Under neutralised conditions, such as those when stomach contents reach the small intestine, only sorbic (6%) and benzoic acid (13%) retained antimicrobial activity.
From all these indications based on in vitro studies, our team selected benzoic acid as the best candidate against Salmonella infection. This was then verified in the next phase with in vivoexperiments.
In vivo studies
As this is a rather recent development in animal nutrition, results from field (i.e. practical) studies are still coming in. Although the use of benzoic acid in piglet diets is not new, its use against Salmonella has been only recently evaluated. From these efforts, two challenge trials are presented here.
The first trial involved 96 pigs at about 42 kg liveweight. All animals were infected with 109 CFU of Salmonella and growth performance was monitored during the following 90 days. As expected, growth was depressed in all infected animals.
Those receiving antibiotics specific against Salmonella had the least overall growth depression with daily liveweight gain (DLWG) averaging 848 g. The only other group that resisted growth depression as well as the group receiving antibiotics was that receiving benzoic acid at 5 kg/tonne of feed with 830 g average DLWG. Other treatments, including a yeast additive and a plant extract, were virtually ineffective, growth depression being quite severe in such cases. Interestingly, the least growth depression in the period immediately following the infection was observed in the group receiving benzoic acid and not in the group receiving antibiotics, as might have been expected. This led to the second trial in which 120 pigs (18 kg liveweight), previously naturally infected by Salmonella and successfully treated with antibiotics, were observed to note the effects of benzoic acid during the recuperation period.

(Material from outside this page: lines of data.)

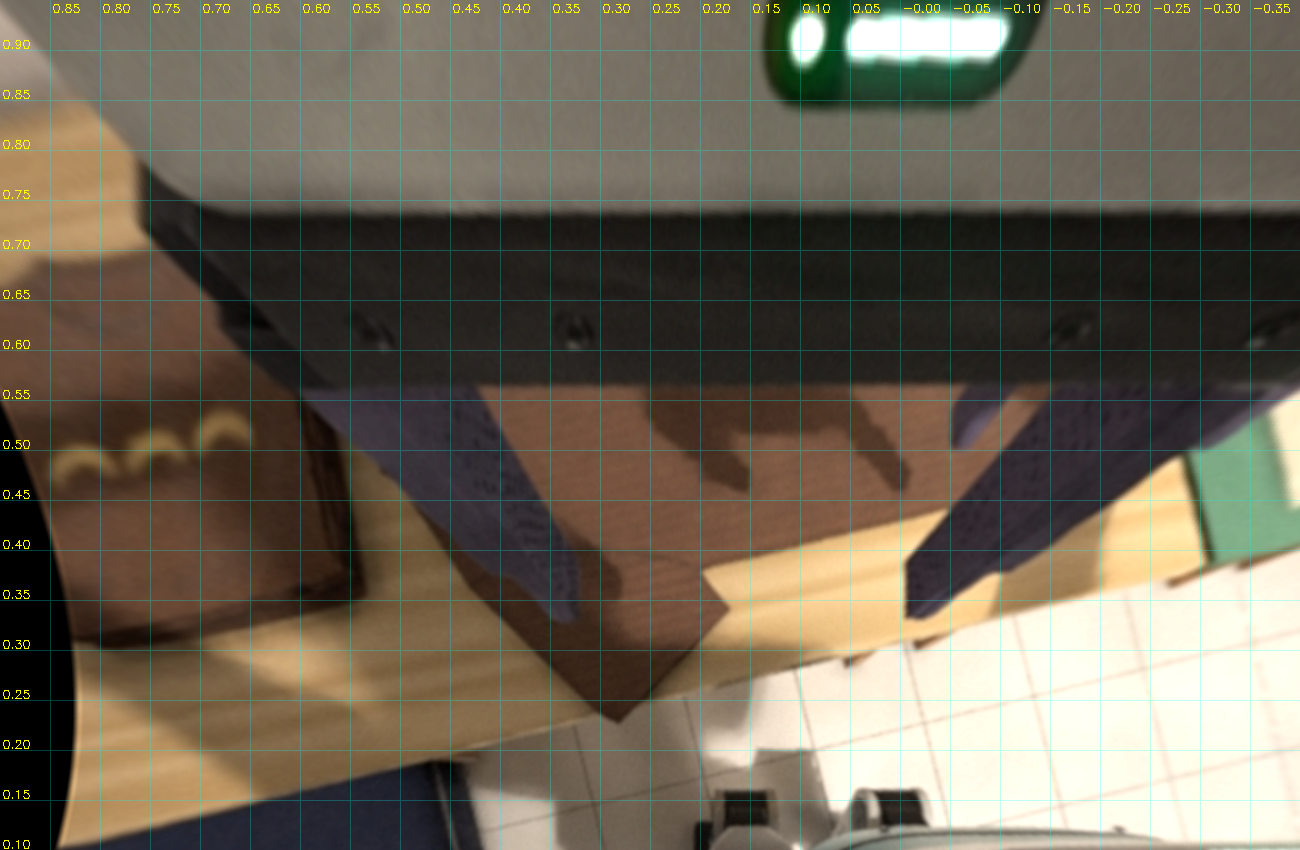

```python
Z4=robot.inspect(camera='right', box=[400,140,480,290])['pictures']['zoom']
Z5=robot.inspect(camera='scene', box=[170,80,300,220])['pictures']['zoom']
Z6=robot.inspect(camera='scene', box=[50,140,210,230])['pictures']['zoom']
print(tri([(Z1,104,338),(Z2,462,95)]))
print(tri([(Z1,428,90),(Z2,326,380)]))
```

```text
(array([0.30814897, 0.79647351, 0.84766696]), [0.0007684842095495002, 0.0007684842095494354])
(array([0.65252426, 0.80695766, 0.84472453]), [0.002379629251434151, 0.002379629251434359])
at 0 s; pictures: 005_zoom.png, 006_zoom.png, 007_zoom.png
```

The experimental design included two levels of benzoic acid (zero and 5 kg/tonne) and three different antibiotic treatments (see Table 2). After 42 days pigs were tested for any presence of Salmonella. In fact, its presence was verified and attributed to a carry-over effect from the previous infection incidence. Results indicated that the use of benzoic acid or antibiotics reduced mortality compared to control. There were no interactive effects in any trait studied in this trial. The benzoic acid treatment resulted in the lowest mortality rate (1.2% versus 6.1% in the negative control). During the first 28 days, benzoic acid or tylosin also resulted in the highest growth performance.
At the end of the trial, pigs receiving the therapeutic antibiotic or benzoic acid were 7 and 4 kg heavier than control pigs respectively. Although benzoic acid did not replace the therapeutic properties of an antibiotic (in this case tylosin) for unspecific respiratory diseases, it obviously helped in the control of the disease giving excellent results, better than the ones where virginiamycin was used as antibiotic growth promoter.

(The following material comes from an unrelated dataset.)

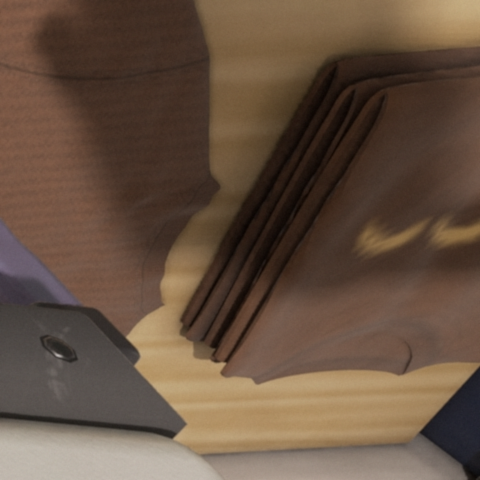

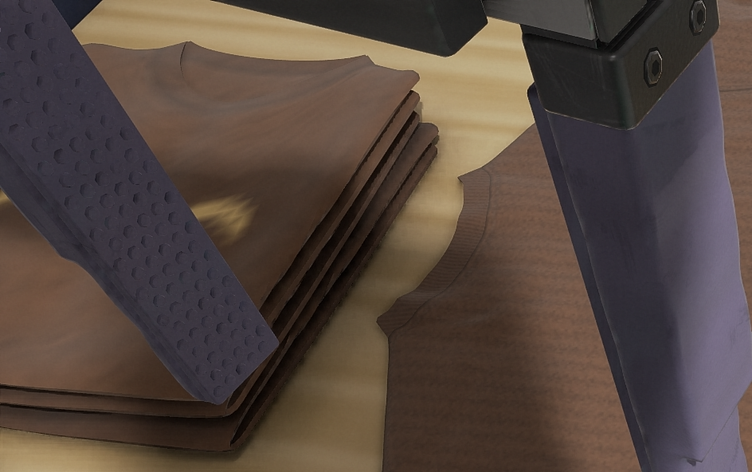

Similar results have been observed under other more commercial conditions: the monitoring of 41 farms by E. Sieverding and K. Bode showed that feed supplementation with 0.5% benzoic acid during the fattening period significantly reduced detected Salmonella. Both the detection of Salmonella in anal swabs from pigs and the serological detection rates in meat juice at slaughter decreased (Figure 1).
It is evident that organic acids offer many advantages in the fight against food-borne pathogens eliminating, asthey do, the risk of increasing resistance to antibiotics. To this end, and in the case of Salmonella, it has been clearly demonstrated both in vitro and in vivo that VevoVitall, an ultra-pure grade of benzoic acid, is the most potent organic acid and one offering results very close to those supported by antibiotics specific for Salmonella. Thus this benzoic acid, already known for its growth-promoting properties in piglets, can be an effective tool in preserving animal growth performance, profitability and most importantly, public health.